Hey! Must be the Money!


Heather said...

Hysterical! I may quit my writing job & set up a lemonade stand across from a winery if I can rake in those kind of bucks by picking off customers.

And, I literally laughed out loud at the phrasing "farting around" -- must've been a big phrase in our parents' time because my dad used to say that all the time (and still does).

You can self-publish and people can order their own books if they want to read it in hardcopy. I haven't ever looked into it myself, but I did write a story about it (ironic, I know) years ago.

The only caution with self-publishing is that "real" publishers, they turn their noses up at self-published books/authors. THOUGH...that attitude may have/be changing, too, as more and more well-written books/authors are published.

Yesterday someone called & told me to stop sending the magazine I write because they consider it junk mail. It was an old guy, and I thought...does it occur to you that writers put their heart and soul into what they do? Do you even care? That junk mail is my job and, believe it or not, I put a lot of effort into it.

That's the danger in writing, though, being told you suck. Eh...I've got a thick skin because I've been doing this long enough to know I don't suck, still irritates me that people can be so thoughtless when they speak.

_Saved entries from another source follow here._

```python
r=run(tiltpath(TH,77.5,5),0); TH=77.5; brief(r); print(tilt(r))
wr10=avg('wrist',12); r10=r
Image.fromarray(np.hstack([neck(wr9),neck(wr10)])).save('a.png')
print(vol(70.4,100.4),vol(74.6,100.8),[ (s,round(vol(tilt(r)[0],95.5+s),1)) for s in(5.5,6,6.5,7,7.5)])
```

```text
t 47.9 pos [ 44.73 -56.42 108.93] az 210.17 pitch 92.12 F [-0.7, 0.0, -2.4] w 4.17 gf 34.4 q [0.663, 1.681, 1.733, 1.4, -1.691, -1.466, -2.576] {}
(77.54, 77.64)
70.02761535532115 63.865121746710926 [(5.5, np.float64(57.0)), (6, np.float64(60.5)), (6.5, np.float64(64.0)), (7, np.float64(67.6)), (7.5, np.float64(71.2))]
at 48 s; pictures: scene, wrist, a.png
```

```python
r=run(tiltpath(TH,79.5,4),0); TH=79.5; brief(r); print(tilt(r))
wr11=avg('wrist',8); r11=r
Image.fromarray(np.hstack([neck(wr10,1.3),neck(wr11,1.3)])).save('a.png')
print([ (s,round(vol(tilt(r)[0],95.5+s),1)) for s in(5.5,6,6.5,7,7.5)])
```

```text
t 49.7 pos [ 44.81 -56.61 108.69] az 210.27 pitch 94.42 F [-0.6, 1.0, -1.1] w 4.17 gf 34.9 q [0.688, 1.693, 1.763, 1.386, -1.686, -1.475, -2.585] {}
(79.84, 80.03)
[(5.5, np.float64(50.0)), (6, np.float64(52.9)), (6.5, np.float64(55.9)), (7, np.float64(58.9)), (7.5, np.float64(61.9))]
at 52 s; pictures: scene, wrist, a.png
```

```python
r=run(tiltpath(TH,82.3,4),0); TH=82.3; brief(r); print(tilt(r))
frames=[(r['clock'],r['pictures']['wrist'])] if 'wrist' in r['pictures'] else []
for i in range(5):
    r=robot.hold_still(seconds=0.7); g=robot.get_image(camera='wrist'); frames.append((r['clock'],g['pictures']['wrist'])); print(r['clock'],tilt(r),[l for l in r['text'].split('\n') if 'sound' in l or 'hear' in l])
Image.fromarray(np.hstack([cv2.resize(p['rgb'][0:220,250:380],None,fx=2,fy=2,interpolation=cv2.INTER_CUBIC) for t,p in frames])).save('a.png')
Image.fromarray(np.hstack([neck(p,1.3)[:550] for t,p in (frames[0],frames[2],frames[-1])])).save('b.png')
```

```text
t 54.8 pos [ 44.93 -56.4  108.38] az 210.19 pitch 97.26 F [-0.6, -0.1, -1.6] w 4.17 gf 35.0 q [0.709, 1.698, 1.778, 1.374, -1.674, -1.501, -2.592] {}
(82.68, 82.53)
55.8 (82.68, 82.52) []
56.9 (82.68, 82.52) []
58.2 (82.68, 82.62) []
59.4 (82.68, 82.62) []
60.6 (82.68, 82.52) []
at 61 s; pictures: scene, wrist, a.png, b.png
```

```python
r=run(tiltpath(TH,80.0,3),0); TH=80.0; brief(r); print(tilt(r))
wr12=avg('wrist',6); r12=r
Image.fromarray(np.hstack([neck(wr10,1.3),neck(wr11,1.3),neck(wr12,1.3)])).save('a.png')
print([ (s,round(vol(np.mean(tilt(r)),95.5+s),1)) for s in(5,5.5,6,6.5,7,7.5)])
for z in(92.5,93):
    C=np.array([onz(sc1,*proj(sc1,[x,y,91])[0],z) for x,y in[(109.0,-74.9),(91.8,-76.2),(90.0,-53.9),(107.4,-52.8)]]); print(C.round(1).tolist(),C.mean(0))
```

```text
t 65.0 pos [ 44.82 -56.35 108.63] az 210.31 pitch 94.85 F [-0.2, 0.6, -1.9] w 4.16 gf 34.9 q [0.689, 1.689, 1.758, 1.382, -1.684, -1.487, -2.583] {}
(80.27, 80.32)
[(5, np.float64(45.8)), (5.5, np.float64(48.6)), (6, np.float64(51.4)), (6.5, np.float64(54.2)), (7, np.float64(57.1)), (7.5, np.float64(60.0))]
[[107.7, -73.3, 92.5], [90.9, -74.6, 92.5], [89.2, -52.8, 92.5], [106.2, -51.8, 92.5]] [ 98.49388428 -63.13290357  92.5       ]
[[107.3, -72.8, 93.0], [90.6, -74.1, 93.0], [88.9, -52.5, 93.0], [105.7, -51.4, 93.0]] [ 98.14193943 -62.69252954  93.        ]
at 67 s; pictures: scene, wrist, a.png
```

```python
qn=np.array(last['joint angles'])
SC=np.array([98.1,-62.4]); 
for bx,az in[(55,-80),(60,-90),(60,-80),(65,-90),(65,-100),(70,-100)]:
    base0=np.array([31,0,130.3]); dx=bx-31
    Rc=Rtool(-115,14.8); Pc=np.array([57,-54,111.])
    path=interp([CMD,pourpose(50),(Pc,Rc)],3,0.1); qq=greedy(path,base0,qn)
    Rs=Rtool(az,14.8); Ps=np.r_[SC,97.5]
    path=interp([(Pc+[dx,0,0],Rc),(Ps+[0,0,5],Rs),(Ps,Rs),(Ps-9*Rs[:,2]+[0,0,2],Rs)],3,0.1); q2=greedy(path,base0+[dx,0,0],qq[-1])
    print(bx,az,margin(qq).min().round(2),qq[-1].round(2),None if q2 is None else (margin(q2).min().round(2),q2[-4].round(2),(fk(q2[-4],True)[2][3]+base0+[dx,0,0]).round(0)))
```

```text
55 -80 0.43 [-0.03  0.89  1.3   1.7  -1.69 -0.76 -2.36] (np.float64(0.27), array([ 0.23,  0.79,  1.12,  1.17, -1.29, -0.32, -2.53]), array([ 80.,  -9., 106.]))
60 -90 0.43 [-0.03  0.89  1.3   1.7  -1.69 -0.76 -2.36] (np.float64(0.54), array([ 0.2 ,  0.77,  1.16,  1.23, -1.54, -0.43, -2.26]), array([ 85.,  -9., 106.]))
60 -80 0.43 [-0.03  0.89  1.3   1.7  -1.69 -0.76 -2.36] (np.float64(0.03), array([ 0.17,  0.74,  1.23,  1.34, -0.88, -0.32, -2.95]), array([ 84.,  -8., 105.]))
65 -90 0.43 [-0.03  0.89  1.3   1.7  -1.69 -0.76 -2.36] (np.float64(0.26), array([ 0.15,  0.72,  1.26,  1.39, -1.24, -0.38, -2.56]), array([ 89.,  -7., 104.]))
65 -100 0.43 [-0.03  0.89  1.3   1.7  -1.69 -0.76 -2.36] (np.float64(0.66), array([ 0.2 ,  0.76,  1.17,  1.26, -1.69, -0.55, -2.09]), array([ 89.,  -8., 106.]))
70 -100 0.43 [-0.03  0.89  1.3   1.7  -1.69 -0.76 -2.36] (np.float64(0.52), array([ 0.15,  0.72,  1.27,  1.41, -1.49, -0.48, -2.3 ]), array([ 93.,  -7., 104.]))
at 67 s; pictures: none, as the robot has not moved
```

WAit....where were we? Lemonade...right..we were talking about lemonade. ;-)

Anonymous said...

Just a little hint about drinking wine Elaine! I enjoy sweet red wine. The trick to not getting a headache is to drink a glass of water in between each glass of wine you drink. That's the trick! Try it sometime!!!
Sue C.

Anonymous said...

OMGGOM! (Oh my goodness gracious o'mighty!) do you donate yours to charity? I have lemonade stands too!